June 10, 2003 1:57 PM PDT

Radio ID tags get Microsoft backing

Microsoft is enlisting in a venture designed to help develop standards for radio frequency tags intended for use by retailers and manufacturers to track goods.

The software maker said Tuesday that it will work with Auto ID, a joint venture of the Uniform Code Council and EAN International, to develop commercial and technical standards for radio frequency ID (or RFID) tags.

The tags, which are extremely small, could one day replace bar codes on product packaging, using special microchips to communicate wirelessly with computers when scanned. The scanning can be automated to track goods as they flow through the supply chain--from manufacturers to distributors to stores and eventually to customers.
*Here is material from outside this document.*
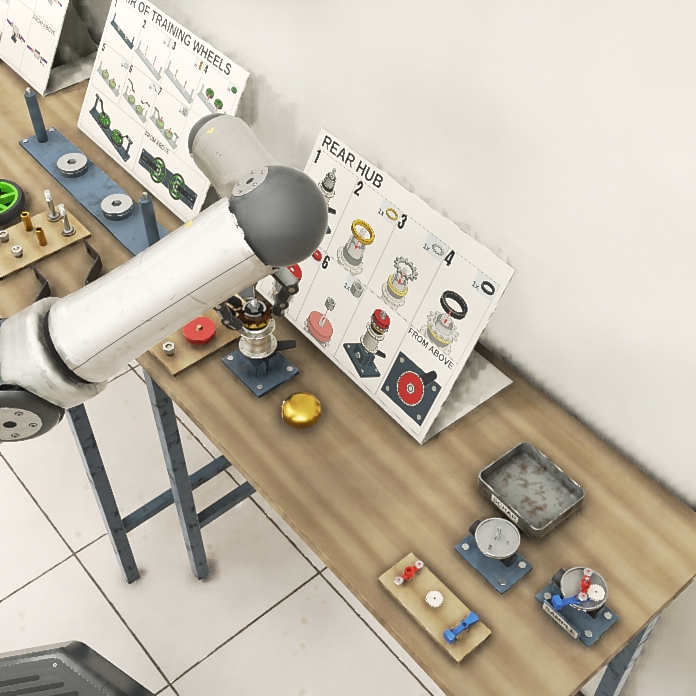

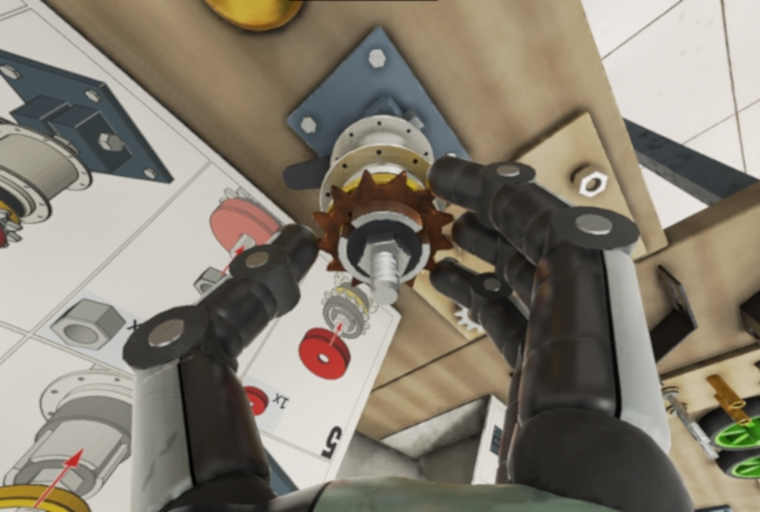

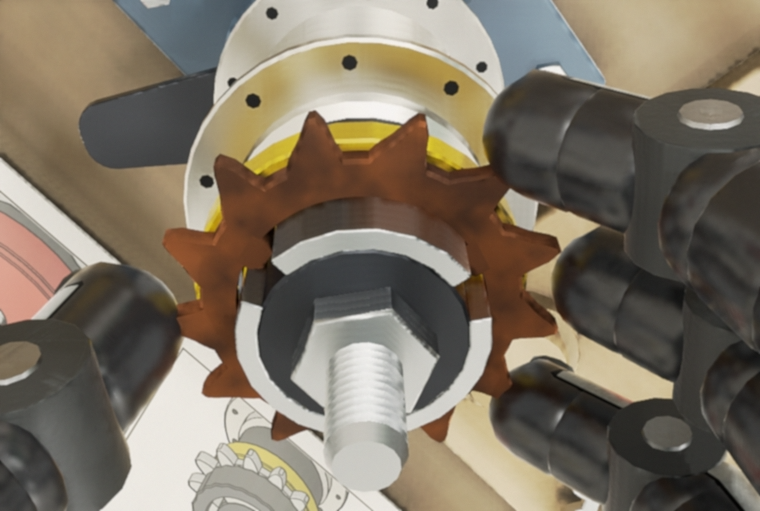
The tags currently cost around 50 cents apiece, and will need to come way down in price before their use becomes practical on individual products, analysts say.
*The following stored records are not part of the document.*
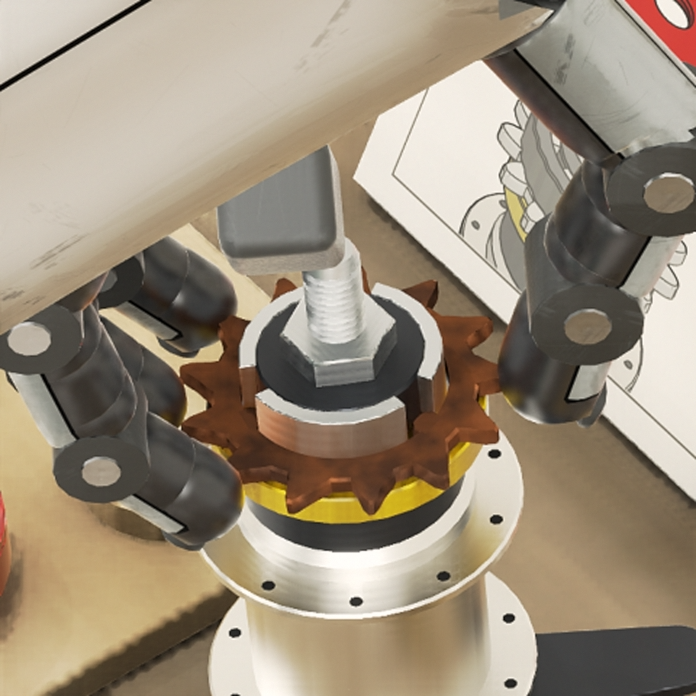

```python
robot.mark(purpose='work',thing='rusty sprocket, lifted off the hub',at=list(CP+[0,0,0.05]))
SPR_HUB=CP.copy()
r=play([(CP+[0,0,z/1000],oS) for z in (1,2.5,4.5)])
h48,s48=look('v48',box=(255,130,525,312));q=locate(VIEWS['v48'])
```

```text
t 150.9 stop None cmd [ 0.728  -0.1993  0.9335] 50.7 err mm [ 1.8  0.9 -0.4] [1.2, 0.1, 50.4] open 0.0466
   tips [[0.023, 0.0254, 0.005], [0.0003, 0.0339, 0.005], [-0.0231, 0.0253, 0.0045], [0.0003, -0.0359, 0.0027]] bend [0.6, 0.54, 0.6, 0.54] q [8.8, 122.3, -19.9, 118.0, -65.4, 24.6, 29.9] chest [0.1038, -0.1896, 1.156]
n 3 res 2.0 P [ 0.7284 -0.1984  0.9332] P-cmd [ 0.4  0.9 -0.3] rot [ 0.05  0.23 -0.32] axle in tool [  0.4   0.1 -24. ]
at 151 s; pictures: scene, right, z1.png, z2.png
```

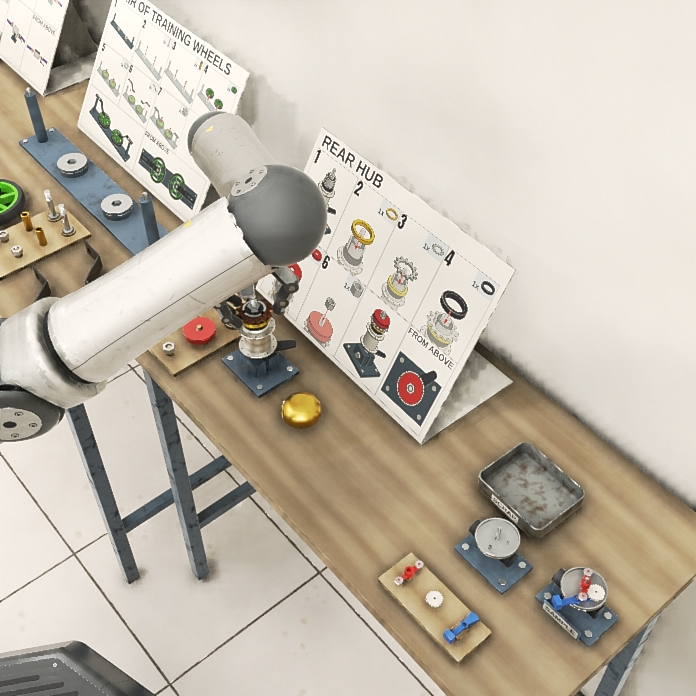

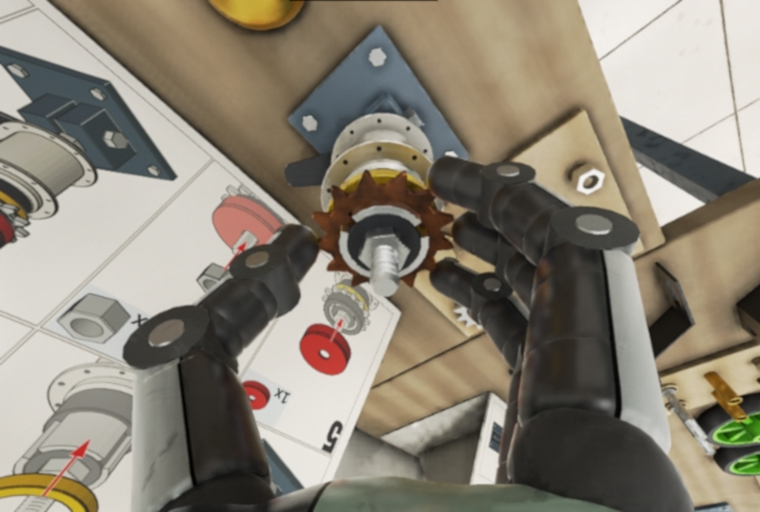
But retailers are still pushing for them. Retailing giant Wal-Mart is expected this week to ask its top 100 suppliers to begin using the chips to help track inventory by 2005.

Privacy advocates have raised warning flags about the technology, especially its inclusion in garments. The inventory-tracking chips are expected to include a kill switch before they end up in products.

Auto ID will be developing standards for the Electronic Product Code Network, which uses radio frequency and network systems to identify products. Microsoft said its work will initially focus on supply chains in the manufacturing and retail sectors. Further ahead, the company said it will work with partners to develop RFID technology throughout the supply chain.

Ed Rerisi, director of research at Allied Business Intelligence (ABI), said the RFID market is more than just tags and readers and that there's a huge opportunity for software and service companies to participate in the market.

"Microsoft is trying to address a vacuum in the back-end integration of RFID inventory systems," Rerisi said.

ABI estimates that revenue from tags, readers and software and services could add up to as much as $3 billion by 2008.

News.com's Richard Shim contributed to this report.